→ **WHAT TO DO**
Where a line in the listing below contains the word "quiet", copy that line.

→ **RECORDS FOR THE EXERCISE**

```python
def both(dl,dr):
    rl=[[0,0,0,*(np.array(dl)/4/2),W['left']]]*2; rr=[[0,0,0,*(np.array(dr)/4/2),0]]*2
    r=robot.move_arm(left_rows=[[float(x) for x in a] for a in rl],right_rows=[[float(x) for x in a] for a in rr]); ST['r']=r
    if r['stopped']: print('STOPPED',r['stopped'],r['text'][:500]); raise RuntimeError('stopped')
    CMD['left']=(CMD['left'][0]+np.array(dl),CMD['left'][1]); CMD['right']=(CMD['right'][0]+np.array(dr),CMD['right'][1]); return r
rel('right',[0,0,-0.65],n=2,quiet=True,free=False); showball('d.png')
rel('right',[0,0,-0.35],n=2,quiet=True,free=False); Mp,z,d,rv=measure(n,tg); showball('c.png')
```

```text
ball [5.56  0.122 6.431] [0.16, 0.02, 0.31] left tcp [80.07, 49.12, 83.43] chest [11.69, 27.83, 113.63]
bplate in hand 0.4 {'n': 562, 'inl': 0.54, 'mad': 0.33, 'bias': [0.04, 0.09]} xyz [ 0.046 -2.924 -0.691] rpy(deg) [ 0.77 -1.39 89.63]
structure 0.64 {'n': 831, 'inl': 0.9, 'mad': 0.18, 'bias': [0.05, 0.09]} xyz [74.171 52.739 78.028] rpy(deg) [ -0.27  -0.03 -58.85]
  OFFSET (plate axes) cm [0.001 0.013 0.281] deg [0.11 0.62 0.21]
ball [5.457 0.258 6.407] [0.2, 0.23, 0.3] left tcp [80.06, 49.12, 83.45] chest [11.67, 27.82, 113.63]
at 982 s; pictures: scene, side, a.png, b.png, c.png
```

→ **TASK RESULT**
rel('right',[0,0,-0.65],n=2,quiet=True,free=False); showball('d.png')
rel('right',[0,0,-0.35],n=2,quiet=True,free=False); Mp,z,d,rv=measure(n,tg); showball('c.png')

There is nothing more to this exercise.